Google’s expected map for iOS is said to include turn by turn navigation that will operate more similarly to a GPS device, a feature that wasn’t included on previous versions due to disagreements between Apple and Google. The app is also said to provide Google more revenue potential through ads from local businesses or tie-ins to other Google paid services.
“We believe Google Maps are the most comprehensive, accurate and easy-to-use maps in the world,” a Google spokesman said. “Our goal is to make Google Maps available to everyone who wants to use it, regardless of device, browser, or operating system.”
Google maps had been the go-to maps app for the iPhone since the phone’s inception, yet Apple understood such an arrangement gave Google too much marketing power and decided to preinstall a version of their with the iPhone 5 and iOS 6 platform this spring. The trouble is the map sucked. Map detail was lacking in major US cities, while cities like London, Beijing and Tokyo were virtually blank. Location markers were misplaced. Several airports were miles off in the long location. The snafu was enough to prompt Apple’s CEO Tim Cook to issue an apology about the map release and fire iPhone software chief Scott Forstall who refused to apologize, though several analysts have hinted Forstall served as a scapegoat and Apple’s map issue points to bigger problems in the company.
Google Maps wasn’t the only Google product Apple removed from its iOS 6 platform. It also removed the YouTube app, which had been preinstalled on previous iOS platforms.
Google did release a YouTube app for iOS 6 and successfully got it approved at Apple’s app store. The catch is Google does not compete directly against Apple on its YouTube app, nor is Apple trying to win over users with an obviously inferior alternative as it does with its maps app. Apple will be probably be more likely to approve Google’s new map for iOS 6 if it can fix the problems in its own app first. The shakeup from Forstall’s firing points to the company searching for a solution, but who knows when its app will be dependable enough to take you to the airport and not the middle of a nowhere location several miles away.
Google has a right to be paranoid about approval prospects.
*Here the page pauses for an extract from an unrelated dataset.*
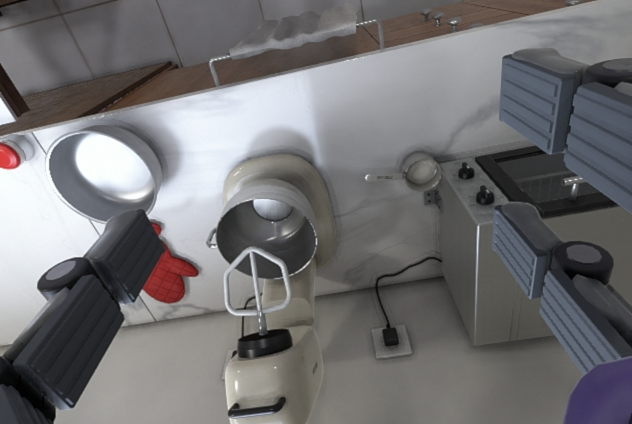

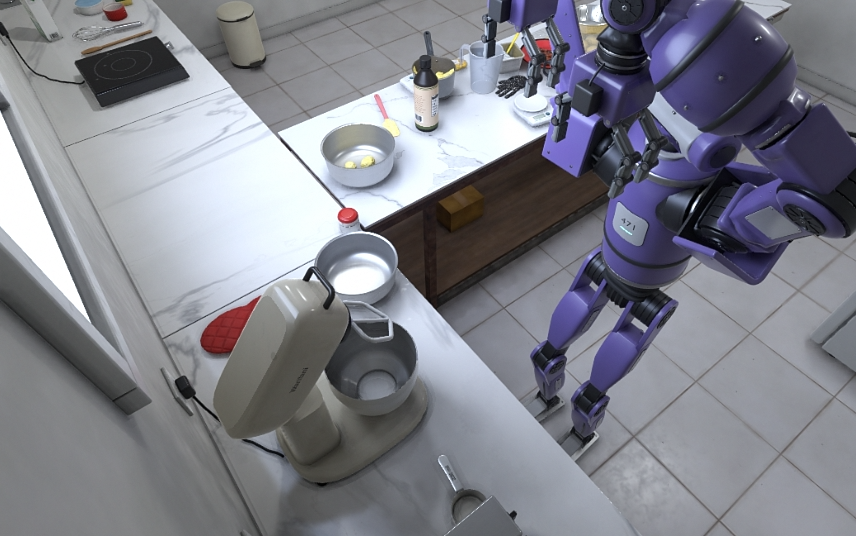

Google’s sources pointed to the lack of an map app in the “Find maps for your iPhone” section of the App Store that uses Google’s APIs to work.
While its true that Steve Jobs never would have issued such an apology like Cook’s, it’s even more likely he never would have had to, as the problem probably wouldn’t have existed under Jobs, renowned for hammering out most of the kinks of Apple products before released. Even the much ballyhooed “Antennagate” was fixed with a simple Bumper protector, which the phone is really designed to have anyway. If Apple’s new “Mapgate” takes a bumper, you might need to call your insurance agent.